The first hit could come from Europe, where Siemens and Alstom expect to get clearance for a merger; another blow may originate from the U.S. with the Department of Commerce set to decide on preliminary CSeries duties
MONTREAL—Bombardier seems headed towards a double barrel of bad news Tuesday with the potential to affect its commercial aircraft and railway businesses.
The first hit is coming from Europe, where multiple media reports say the French government has approved the merger of Alstom with German railway manufacturer Siemens.
The Financial Times reported that a transaction could be announced by the two companies as soon as Tuesday, citing people involved in the talks.
The paper said the deal, which would signal a shift in France’s industrial policy to creating European champions, would see Siemens owning half of the new company.
Alstom acknowledged on Friday that it was in talks with its rival about a possible merger. Bombardier is also believed to have talked to Siemens.
The industry is undergoing consolidation to compete with the state-backed rival Chinese railway manufacturer CRRC that is growing its global reach.
The merged European powerhouse with about US$18 billion in revenues would be the largest global player in the higher margin signalling business.
However, analyst Cameron Doerksen of National Bank Financial said Bombardier Transportation can still succeed as a standalone company.

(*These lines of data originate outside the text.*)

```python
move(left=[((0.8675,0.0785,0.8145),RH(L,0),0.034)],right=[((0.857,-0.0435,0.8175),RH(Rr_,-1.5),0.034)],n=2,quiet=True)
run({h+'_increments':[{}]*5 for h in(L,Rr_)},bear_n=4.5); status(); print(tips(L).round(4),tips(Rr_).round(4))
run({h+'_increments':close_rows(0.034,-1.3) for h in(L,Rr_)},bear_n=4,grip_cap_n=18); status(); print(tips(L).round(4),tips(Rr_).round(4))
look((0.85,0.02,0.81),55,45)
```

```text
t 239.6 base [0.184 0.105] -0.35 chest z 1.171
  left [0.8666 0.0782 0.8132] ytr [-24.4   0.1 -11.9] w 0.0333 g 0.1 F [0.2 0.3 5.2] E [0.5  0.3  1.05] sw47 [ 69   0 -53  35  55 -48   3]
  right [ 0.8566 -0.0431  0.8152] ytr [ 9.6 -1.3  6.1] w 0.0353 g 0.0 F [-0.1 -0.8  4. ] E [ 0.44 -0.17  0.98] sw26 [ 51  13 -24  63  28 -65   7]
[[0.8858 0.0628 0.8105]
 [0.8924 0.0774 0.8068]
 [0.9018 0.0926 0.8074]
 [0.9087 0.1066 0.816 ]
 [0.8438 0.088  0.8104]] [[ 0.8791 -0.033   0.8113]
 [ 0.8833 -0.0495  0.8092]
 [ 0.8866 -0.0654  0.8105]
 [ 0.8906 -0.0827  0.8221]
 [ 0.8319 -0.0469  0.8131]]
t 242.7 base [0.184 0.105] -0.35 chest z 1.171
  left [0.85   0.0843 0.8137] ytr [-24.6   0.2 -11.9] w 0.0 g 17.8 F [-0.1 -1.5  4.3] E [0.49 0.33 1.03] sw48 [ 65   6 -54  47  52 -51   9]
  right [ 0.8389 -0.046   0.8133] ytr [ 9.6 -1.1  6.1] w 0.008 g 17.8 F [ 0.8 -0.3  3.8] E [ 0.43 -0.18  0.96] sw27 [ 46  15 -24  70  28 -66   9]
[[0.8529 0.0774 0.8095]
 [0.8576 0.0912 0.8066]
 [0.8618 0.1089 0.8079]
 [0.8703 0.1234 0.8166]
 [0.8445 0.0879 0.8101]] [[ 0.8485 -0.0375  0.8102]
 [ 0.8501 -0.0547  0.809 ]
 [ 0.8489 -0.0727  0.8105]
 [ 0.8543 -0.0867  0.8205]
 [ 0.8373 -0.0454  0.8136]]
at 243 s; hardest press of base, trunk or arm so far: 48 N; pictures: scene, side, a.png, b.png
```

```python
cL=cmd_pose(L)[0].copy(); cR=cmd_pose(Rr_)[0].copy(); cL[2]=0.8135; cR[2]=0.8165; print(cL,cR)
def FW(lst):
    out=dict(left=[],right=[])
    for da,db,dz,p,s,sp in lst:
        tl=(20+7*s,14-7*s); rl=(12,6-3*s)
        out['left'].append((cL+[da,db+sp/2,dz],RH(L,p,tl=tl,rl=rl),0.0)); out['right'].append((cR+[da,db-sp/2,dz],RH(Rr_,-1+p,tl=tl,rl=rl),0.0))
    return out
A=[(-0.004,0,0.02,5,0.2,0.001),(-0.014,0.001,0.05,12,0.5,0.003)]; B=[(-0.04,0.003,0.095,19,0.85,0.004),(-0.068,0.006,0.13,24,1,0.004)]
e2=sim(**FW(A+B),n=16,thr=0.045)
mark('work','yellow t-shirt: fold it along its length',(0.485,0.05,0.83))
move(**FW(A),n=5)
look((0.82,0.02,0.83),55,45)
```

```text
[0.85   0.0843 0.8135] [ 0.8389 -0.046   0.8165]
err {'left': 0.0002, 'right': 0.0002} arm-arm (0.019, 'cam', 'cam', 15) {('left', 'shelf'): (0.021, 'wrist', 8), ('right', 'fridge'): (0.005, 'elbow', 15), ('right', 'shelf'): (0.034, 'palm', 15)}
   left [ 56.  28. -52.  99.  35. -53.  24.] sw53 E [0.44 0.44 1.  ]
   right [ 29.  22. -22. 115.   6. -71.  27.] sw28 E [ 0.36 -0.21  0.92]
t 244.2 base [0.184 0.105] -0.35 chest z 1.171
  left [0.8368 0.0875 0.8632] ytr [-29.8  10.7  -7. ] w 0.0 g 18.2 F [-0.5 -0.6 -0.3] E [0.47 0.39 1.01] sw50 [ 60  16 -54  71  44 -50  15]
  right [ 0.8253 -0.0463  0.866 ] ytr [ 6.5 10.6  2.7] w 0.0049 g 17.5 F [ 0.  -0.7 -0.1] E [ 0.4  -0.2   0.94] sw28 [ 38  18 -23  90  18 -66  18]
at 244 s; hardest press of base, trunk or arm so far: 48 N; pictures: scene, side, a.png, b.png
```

Bombardier Transportation would be the world’s third-largest railway company with a strong presence in France, Germany and Britain. It has a four-year backlog of orders and is moving towards an eight per cent EBIT margin.
Doerksen said Siemens-Alstom would face significant overlap, which could take many years to address.
Under a proposed merger with Siemens, Bombardier would have reportedly ceded control of signalling and maintained only marginal control over a separate rolling stock joint venture.
“Given the cyclicality of Bombardier’s Aerospace operations, in our view, it was important that Bombardier maintained control of Bombardier Transportation,” he wrote in a note.
Doerksen added that the near-to-medium-term threat from China is exaggerated since only about 8.5 per cent of its revenues last year were outside of China and it has little presence in Western Europe.
China’s cost advantage may also be limited since most buyers require significant local content, forcing CRRC to build new manufacturing facilities in major markets.
The other piece of bad news for Bombardier could come from Washington, D.C., when the U.S. Department of Commerce announces its decision on imposing preliminary countervailing duties on sales of CSeries planes.
The Trump administration is widely expected to back Boeing’s petition. However, no duties will be paid until Bombardier delivers the first planes to Delta Air Lines next year.
A preliminary anti-dumping determination is currently scheduled to be announced Oct. 5, but can be extended. The department will make final determinations on duties before the U.S. International Trade Commission issues its final injury determination.
Bombardier has said it is confident that in the end ITC “will reach the right conclusion.”
The process could take months to complete while hefty duties would undermine Bombardier’s efforts to sell CSeries planes directly to U.S. airlines.
Doerksen said he believes Bombardier will win additional CSeries orders that will “mitigate the anxiety around the Boeing trade dispute.”
Bombardier’s stock price has dropped 22 per cent since early August and lost five cents or 2.3 per cent at $2.09 in Tuesday morning trading on the Toronto Stock Exchange.